IBM hopes that by opening up Power to other developers, the platform will spread to a much wider range of products, from handheld devices to networking equipment, than it can develop on its own. "We are seeing that Power has applications in many areas," says Lisa Su, vice president, technology development and alliances, for IBM's Systems and Technology Group. "And there's no way that IBM or even our close partners are going to think of all the uses for it."

As microprocessor business models go, the new Power open standard is unlike any other. MIPS Technologies Inc. in Mountain View, Calif., and ARM Ltd. in Cambridge, England, also license microprocessor cores. But their licensees have to pay fees up front in order to access the architecture and royalties from the sale of products containing their microprocessor cores. In contrast says Shane Rau, senior research analyst at IDC, Framingham, Mass., the approach that most closely resembles IBM's is Linux's. The Power standard is freeware made from silicon rather than software code.

The one stipulation that IBM has is that the developers not change the set of instructions that programmers use to write their software. This instruction set is the foundation of the architecture; and ensuring that it remains unchanged will protect the architecture from fragmenting into many incompatible versions. There may come a time when changes to the architecture become inevitable. To deal with that concern, IBM is exploring the establishment of an independent governing board that would oversee the processor's instruction set, make the needed changes, and keep the architecture from fragmenting. At this point, IBM is vague on exactly how such a governing board would work. "We are still working out the details," says IBM's Su.

In the past, IBM licensed the Power architecture to only a few of its best and biggest partners. If other developers wanted access to the technology, they had to go through the company's ASIC design and foundry business. "Power was something we used in our high-end servers and sold to equipment manufacturers, but our priority was never to promote it as an open architecture," explains Su.
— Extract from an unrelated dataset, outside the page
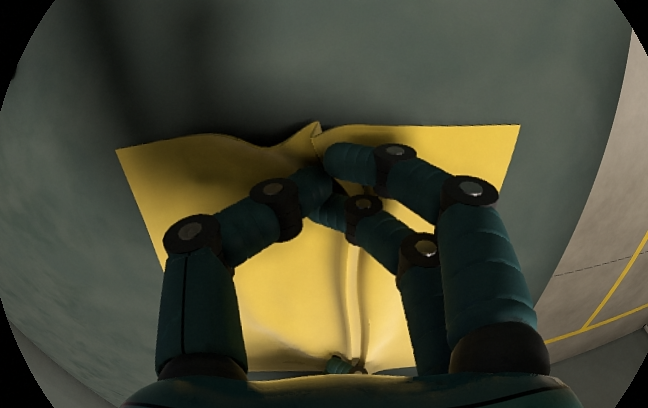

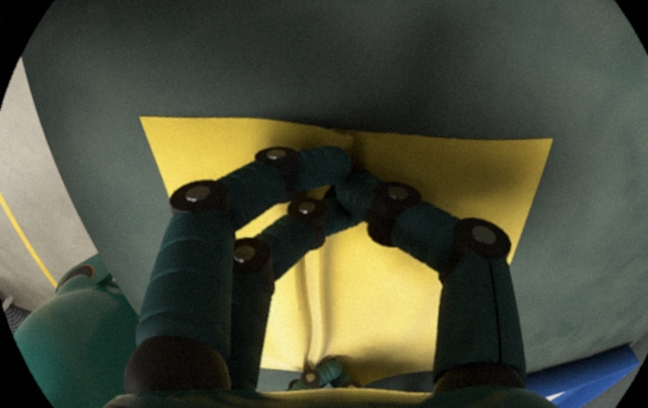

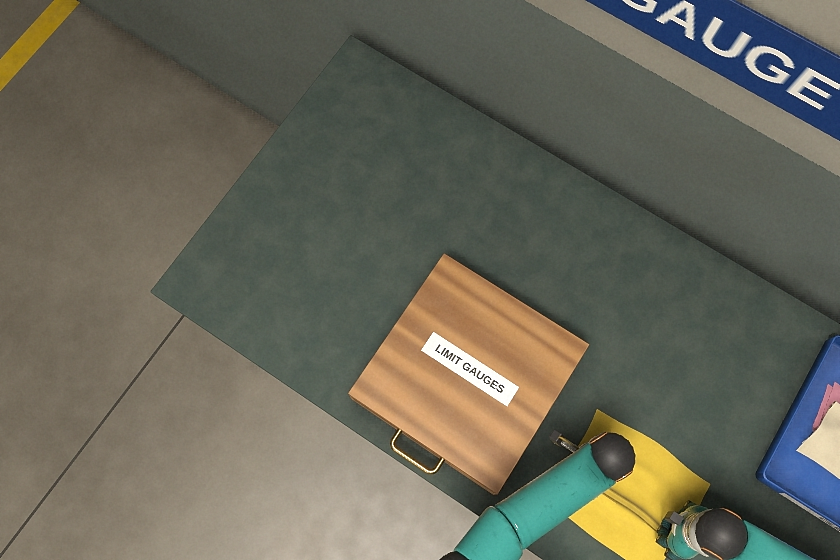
But IBM managers, seeing an opportunity, had a change of heart. In addition to the more open licensing policy, IBM has expanded licensees' design and manufacturing alternatives, so users won't have to come to IBM for either the design or manufacture of their Power-based ICs. Two foundries, Chartered Semiconductor Manufacturing Ltd., in Singapore, and Taiwan Semiconductor Manufacturing Company Ltd., in Hsinshu, now have the Power manufacturing technology and the design libraries that will allow them to manufacture Power-based ICs. IBM is also helping suppliers of chip-design software to support Power and has already signed agreements with two leading California design automation companies, Synopsys Inc., in Mountain View, and Cadence Design Systems Inc., in San Jose.
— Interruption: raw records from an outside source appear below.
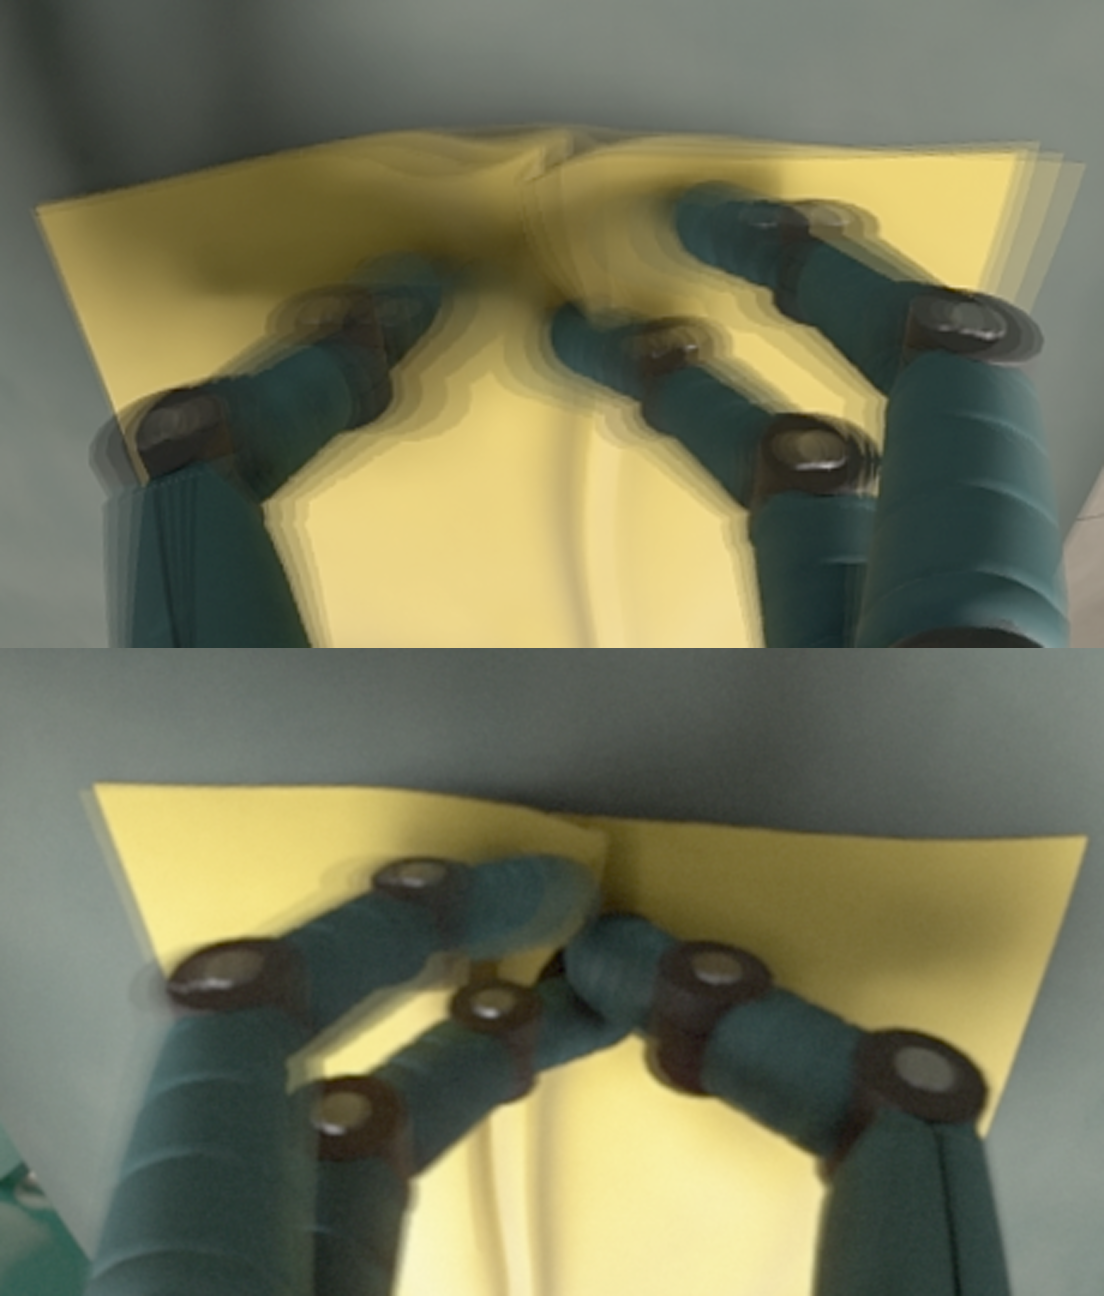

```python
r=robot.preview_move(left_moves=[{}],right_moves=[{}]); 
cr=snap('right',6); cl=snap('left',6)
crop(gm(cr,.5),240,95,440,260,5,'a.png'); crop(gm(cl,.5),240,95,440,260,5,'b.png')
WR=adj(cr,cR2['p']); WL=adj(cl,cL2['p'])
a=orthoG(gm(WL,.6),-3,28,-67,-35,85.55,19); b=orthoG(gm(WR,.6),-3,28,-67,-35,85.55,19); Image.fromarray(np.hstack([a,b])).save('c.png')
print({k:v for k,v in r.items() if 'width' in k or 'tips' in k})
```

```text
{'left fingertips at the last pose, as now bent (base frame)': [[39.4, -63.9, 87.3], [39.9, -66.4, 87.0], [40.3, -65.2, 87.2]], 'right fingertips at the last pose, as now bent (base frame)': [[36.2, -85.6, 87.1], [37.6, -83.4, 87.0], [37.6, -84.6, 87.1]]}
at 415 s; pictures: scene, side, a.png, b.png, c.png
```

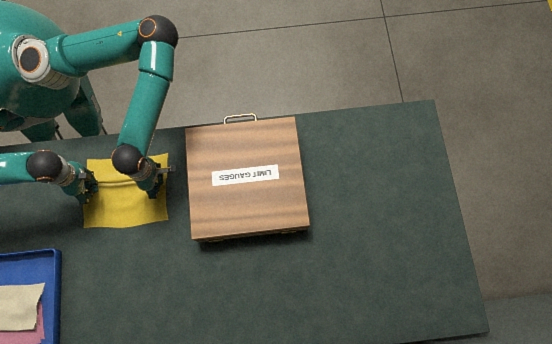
Altruistic as IBM's architecture giveaway may sound, the company could profit from it. Very few of the companies that take up a license and start designing around the architecture, are likely to have their own fabs, notes Rau. So they are going to need to go to a company that can fabricate their design. They could choose to go to Chartered or TSMC. But they may assume that since IBM has the best understanding of the architecture, it can do the best manufacturing job. "They have a lot of Power-related intellectual property they can sell," says Rau, "and they have design services that help their customers integrate the microprocessor cores and the peripheral intellectual property together. So IBM would be competing with the other fabs for the business, but it would have a leg up on them." That might be a needed boost for IBM's chip-making business which lost US $150 million last quarter due in part to yield problems at its East Fish Kills, N.Y., fab.

And the more systems built around Power, the more chance IBM will see some financial benefit. "Think of a digital device and probably IBM has hopes that Power can penetrate it," says Rau.